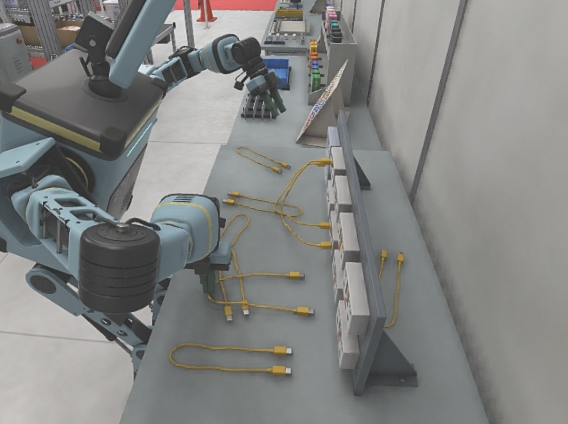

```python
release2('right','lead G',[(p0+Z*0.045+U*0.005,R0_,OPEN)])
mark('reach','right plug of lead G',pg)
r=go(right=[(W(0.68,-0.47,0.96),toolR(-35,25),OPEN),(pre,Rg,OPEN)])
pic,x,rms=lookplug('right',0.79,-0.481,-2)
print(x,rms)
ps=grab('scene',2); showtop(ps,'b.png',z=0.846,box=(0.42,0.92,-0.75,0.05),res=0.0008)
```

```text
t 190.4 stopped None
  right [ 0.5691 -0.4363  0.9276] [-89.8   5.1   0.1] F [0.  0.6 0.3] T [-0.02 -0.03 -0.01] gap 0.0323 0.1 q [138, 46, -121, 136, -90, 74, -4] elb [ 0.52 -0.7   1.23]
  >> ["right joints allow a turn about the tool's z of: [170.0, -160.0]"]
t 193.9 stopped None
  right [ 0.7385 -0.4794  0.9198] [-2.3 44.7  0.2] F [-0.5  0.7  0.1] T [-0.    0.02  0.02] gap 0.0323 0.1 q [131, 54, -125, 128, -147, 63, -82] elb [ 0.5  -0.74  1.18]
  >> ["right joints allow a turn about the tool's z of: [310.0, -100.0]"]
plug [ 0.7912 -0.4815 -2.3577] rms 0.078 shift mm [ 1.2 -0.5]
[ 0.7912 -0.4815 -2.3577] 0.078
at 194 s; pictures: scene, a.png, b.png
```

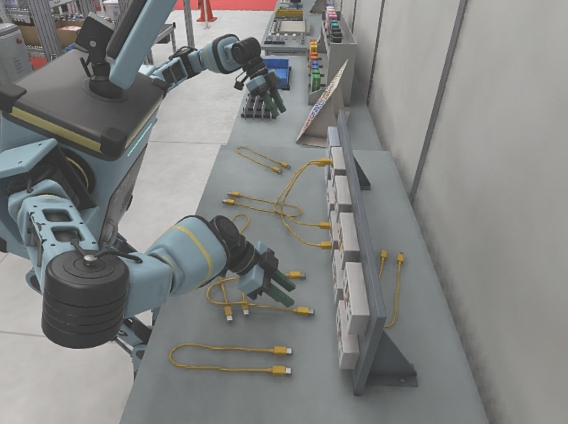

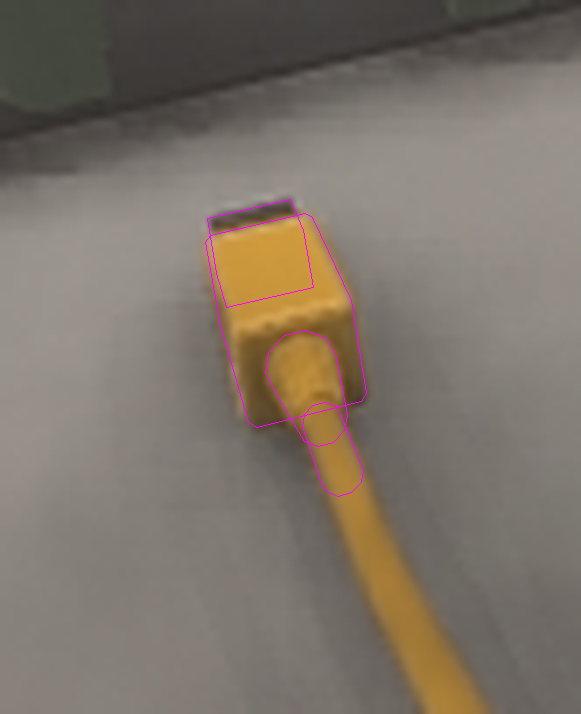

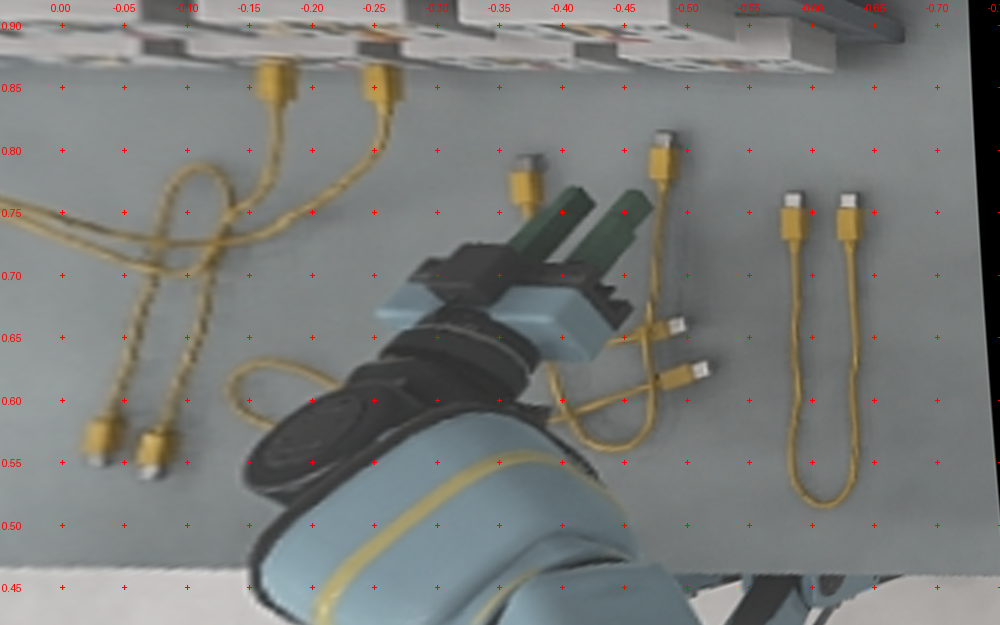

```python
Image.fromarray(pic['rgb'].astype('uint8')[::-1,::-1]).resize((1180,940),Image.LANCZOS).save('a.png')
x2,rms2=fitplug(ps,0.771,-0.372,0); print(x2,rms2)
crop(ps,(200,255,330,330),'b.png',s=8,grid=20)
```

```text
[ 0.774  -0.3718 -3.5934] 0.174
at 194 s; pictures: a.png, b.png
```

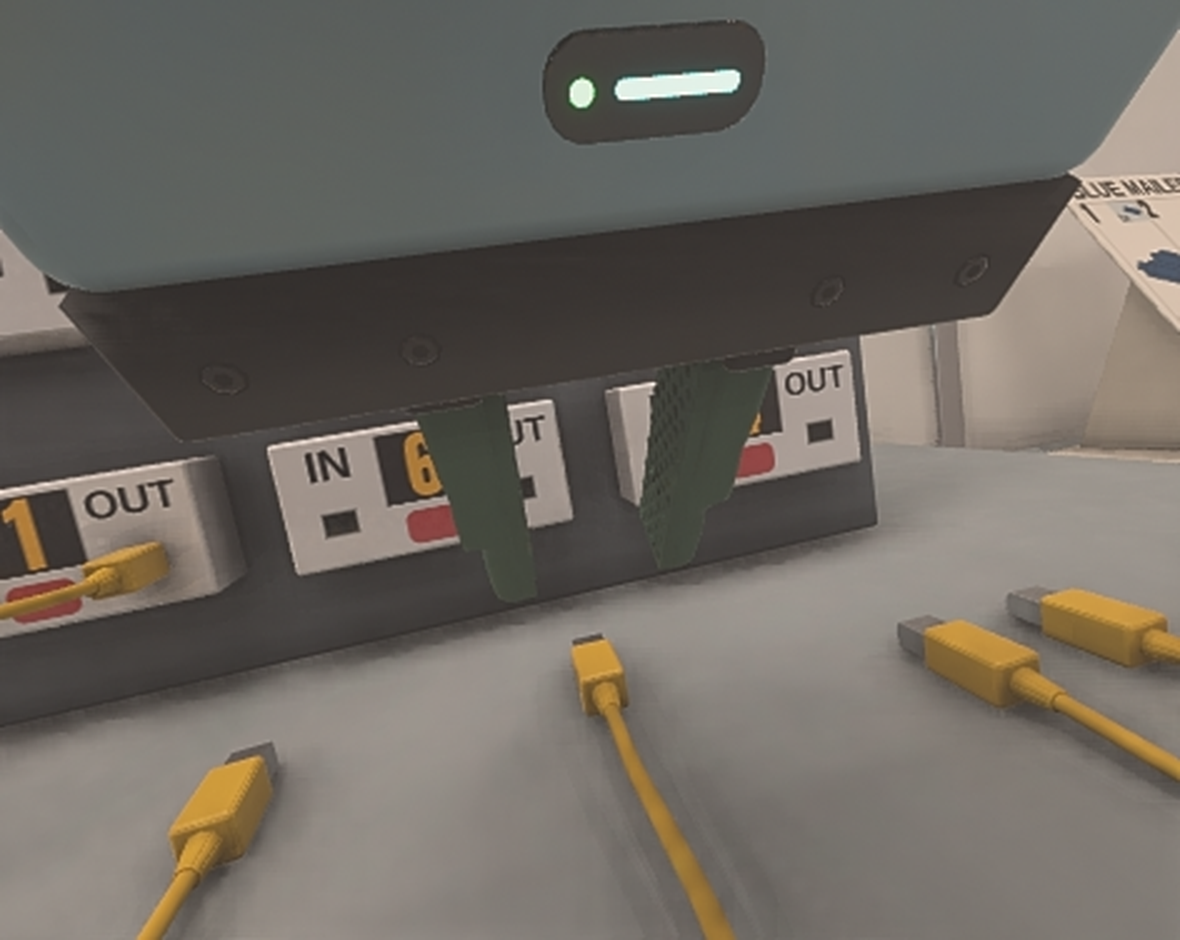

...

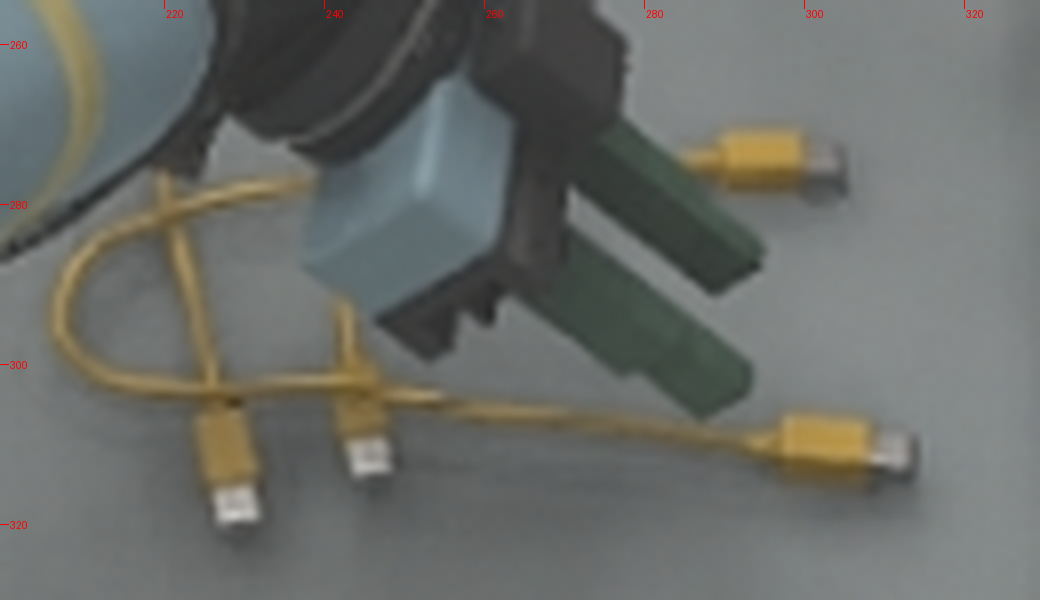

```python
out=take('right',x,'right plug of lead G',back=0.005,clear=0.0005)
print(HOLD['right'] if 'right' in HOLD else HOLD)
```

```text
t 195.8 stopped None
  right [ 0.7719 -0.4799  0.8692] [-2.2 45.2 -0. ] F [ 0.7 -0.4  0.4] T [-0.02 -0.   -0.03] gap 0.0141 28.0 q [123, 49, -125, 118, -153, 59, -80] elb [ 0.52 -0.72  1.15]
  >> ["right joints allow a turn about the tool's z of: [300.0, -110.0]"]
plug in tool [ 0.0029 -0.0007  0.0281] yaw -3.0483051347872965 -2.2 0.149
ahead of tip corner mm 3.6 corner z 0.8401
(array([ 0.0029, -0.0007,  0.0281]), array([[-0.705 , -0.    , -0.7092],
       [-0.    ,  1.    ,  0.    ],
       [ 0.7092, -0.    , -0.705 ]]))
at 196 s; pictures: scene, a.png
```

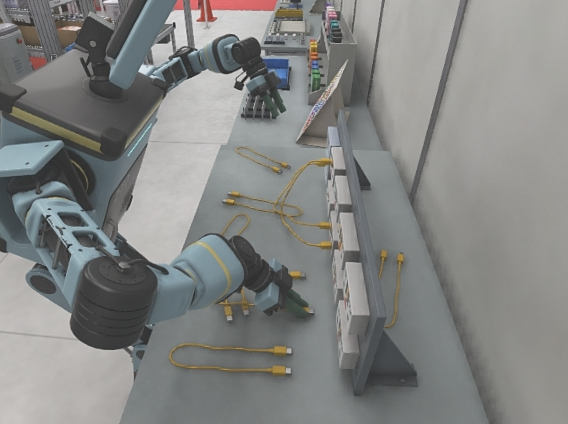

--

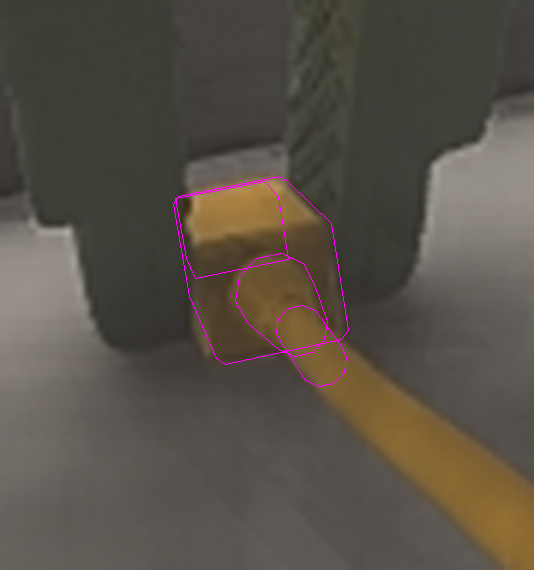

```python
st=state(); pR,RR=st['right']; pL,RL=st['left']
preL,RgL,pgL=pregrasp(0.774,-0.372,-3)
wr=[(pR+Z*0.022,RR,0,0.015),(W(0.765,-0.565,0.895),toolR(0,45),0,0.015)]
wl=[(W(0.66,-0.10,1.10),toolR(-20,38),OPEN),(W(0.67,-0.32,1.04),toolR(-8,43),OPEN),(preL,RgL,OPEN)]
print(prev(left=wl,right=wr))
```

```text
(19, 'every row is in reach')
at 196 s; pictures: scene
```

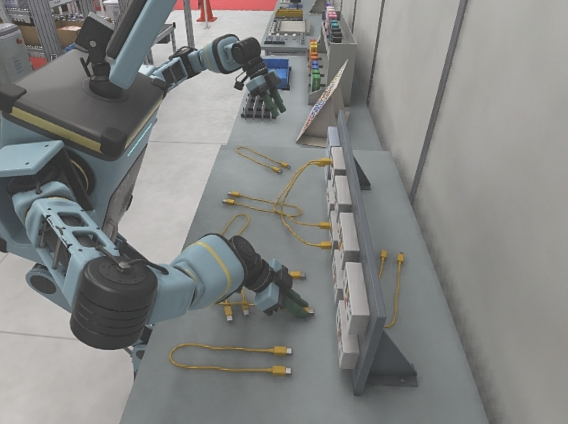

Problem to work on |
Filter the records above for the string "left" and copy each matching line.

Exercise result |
st=state(); pR,RR=st['right']; pL,RL=st['left']
print(prev(left=wl,right=wr))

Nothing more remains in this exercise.